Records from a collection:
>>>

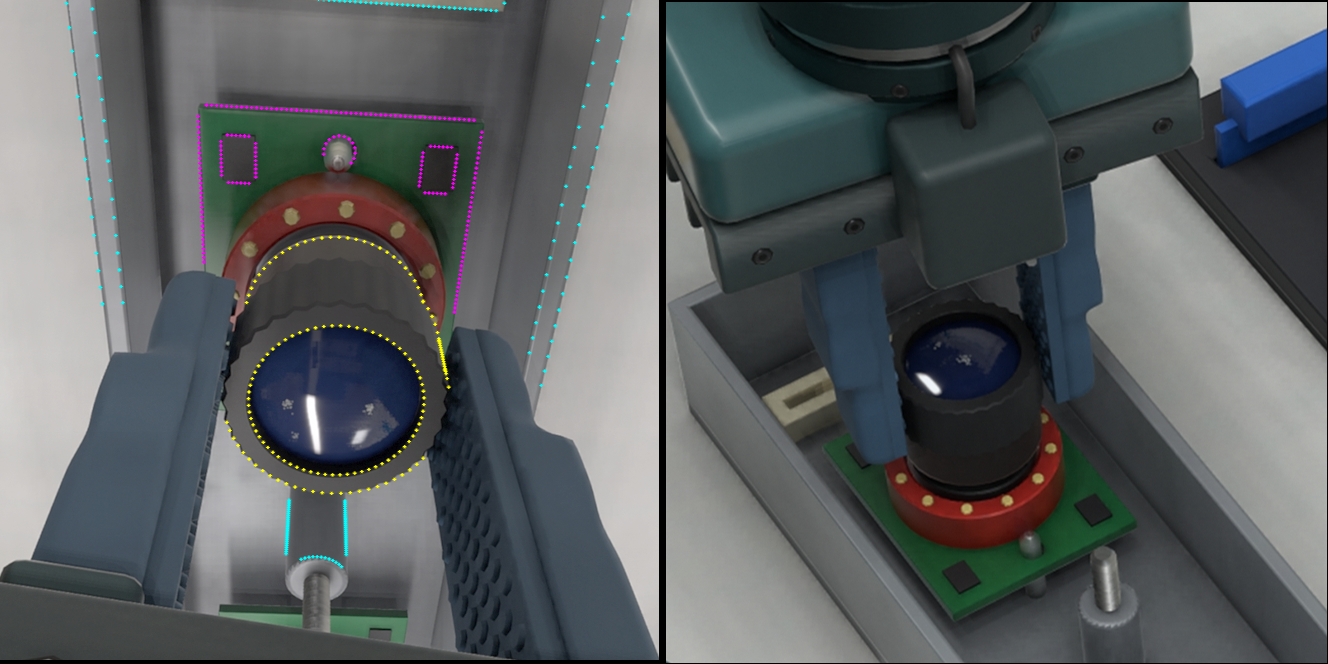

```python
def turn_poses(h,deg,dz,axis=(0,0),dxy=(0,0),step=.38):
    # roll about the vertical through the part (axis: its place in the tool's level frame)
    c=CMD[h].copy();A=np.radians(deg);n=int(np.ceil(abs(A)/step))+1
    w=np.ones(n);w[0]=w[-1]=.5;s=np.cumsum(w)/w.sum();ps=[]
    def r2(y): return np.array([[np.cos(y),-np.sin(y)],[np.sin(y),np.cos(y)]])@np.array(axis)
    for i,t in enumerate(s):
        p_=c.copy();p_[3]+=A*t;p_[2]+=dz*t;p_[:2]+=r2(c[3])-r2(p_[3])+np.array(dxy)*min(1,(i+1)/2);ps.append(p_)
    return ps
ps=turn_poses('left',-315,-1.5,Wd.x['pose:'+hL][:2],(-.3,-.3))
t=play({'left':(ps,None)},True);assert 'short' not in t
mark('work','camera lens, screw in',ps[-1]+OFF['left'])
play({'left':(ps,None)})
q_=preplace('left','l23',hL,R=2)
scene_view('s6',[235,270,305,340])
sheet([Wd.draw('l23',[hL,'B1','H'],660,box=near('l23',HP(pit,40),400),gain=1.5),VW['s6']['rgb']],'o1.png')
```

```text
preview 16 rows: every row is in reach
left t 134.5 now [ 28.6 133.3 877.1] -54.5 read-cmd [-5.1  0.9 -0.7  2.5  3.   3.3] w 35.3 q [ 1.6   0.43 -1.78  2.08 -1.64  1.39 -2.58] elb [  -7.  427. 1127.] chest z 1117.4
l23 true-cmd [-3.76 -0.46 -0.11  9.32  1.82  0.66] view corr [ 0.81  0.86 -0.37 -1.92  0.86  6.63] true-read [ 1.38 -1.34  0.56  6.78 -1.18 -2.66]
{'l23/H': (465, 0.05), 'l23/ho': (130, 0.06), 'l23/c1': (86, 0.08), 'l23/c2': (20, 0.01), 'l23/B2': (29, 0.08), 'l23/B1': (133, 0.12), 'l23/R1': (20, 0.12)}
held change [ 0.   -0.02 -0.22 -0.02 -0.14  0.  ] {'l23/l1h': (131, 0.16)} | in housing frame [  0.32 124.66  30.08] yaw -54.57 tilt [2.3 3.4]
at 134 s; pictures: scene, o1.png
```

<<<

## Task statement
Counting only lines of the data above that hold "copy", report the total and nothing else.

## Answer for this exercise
2